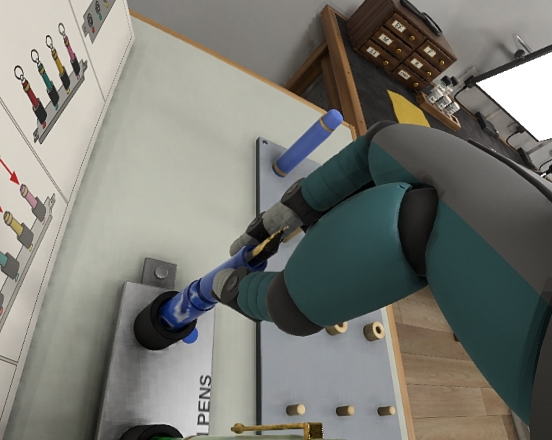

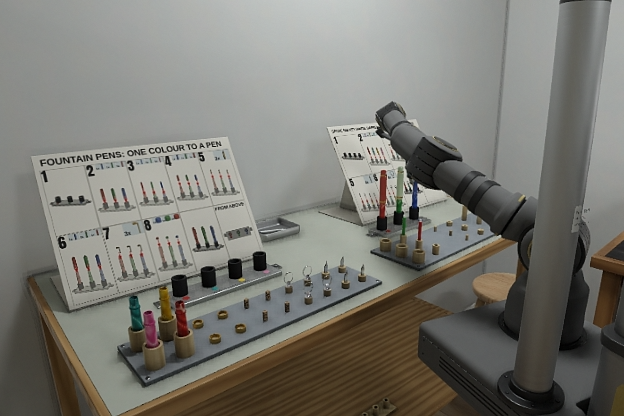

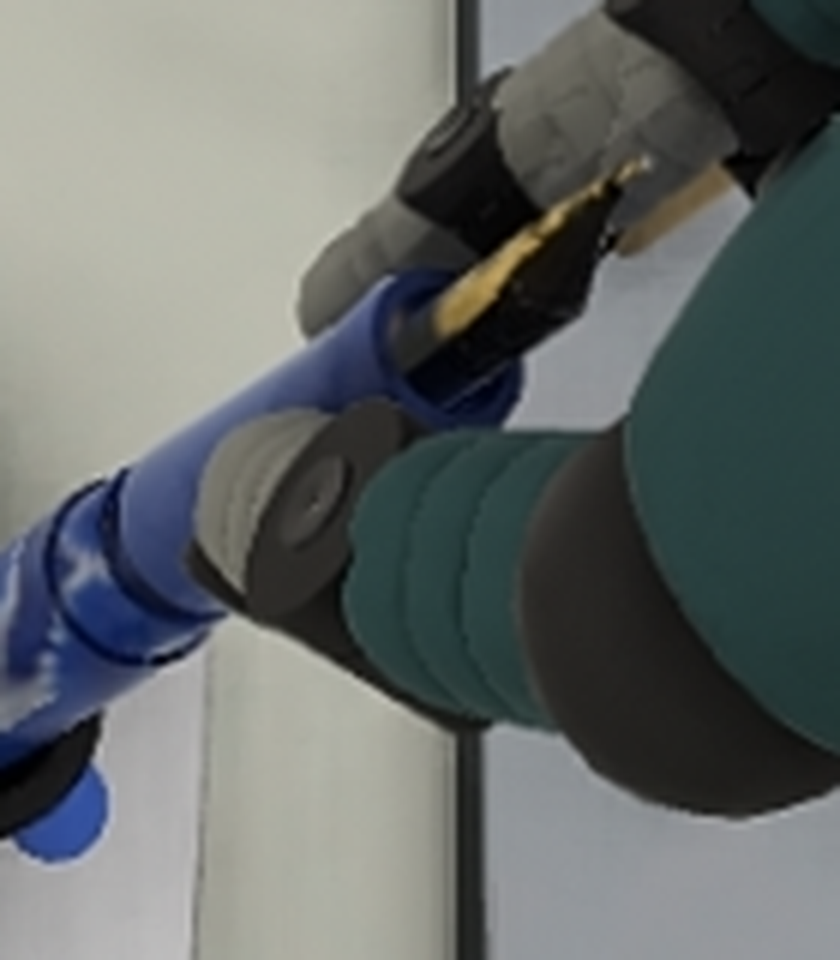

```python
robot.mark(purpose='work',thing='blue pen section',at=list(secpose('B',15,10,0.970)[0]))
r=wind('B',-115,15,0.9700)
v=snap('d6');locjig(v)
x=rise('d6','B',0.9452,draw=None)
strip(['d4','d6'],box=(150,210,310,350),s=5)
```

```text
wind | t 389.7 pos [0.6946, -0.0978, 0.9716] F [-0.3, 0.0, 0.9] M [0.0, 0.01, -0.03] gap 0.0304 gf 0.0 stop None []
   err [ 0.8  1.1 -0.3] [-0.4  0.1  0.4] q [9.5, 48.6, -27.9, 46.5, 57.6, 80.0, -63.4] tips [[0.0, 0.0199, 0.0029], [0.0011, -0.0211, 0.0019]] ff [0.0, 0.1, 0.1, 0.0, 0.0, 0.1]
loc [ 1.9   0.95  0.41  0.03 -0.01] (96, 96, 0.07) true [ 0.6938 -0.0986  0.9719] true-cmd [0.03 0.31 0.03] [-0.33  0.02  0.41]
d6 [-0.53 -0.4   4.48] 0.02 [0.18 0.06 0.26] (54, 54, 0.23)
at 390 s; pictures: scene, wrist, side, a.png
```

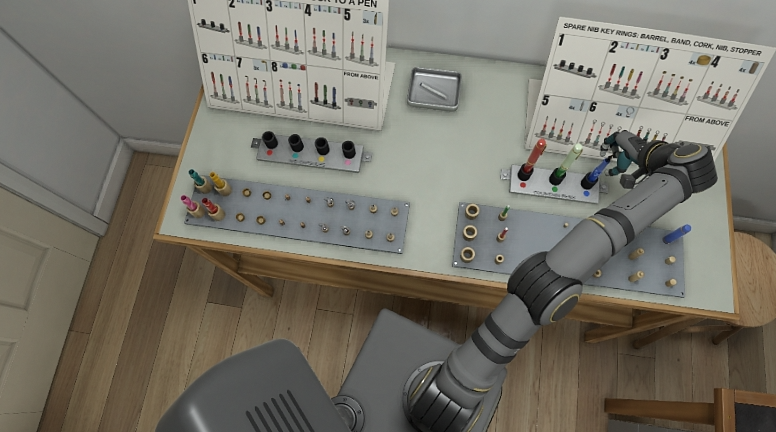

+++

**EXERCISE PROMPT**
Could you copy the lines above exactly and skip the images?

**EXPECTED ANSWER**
```python
robot.mark(purpose='work',thing='blue pen section',at=list(secpose('B',15,10,0.970)[0]))
r=wind('B',-115,15,0.9700)
v=snap('d6');locjig(v)
x=rise('d6','B',0.9452,draw=None)
strip(['d4','d6'],box=(150,210,310,350),s=5)
```

```text
wind | t 389.7 pos [0.6946, -0.0978, 0.9716] F [-0.3, 0.0, 0.9] M [0.0, 0.01, -0.03] gap 0.0304 gf 0.0 stop None []
   err [ 0.8  1.1 -0.3] [-0.4  0.1  0.4] q [9.5, 48.6, -27.9, 46.5, 57.6, 80.0, -63.4] tips [[0.0, 0.0199, 0.0029], [0.0011, -0.0211, 0.0019]] ff [0.0, 0.1, 0.1, 0.0, 0.0, 0.1]
loc [ 1.9   0.95  0.41  0.03 -0.01] (96, 96, 0.07) true [ 0.6938 -0.0986  0.9719] true-cmd [0.03 0.31 0.03] [-0.33  0.02  0.41]
d6 [-0.53 -0.4   4.48] 0.02 [0.18 0.06 0.26] (54, 54, 0.23)
at 390 s; pictures: scene, wrist, side, a.png
```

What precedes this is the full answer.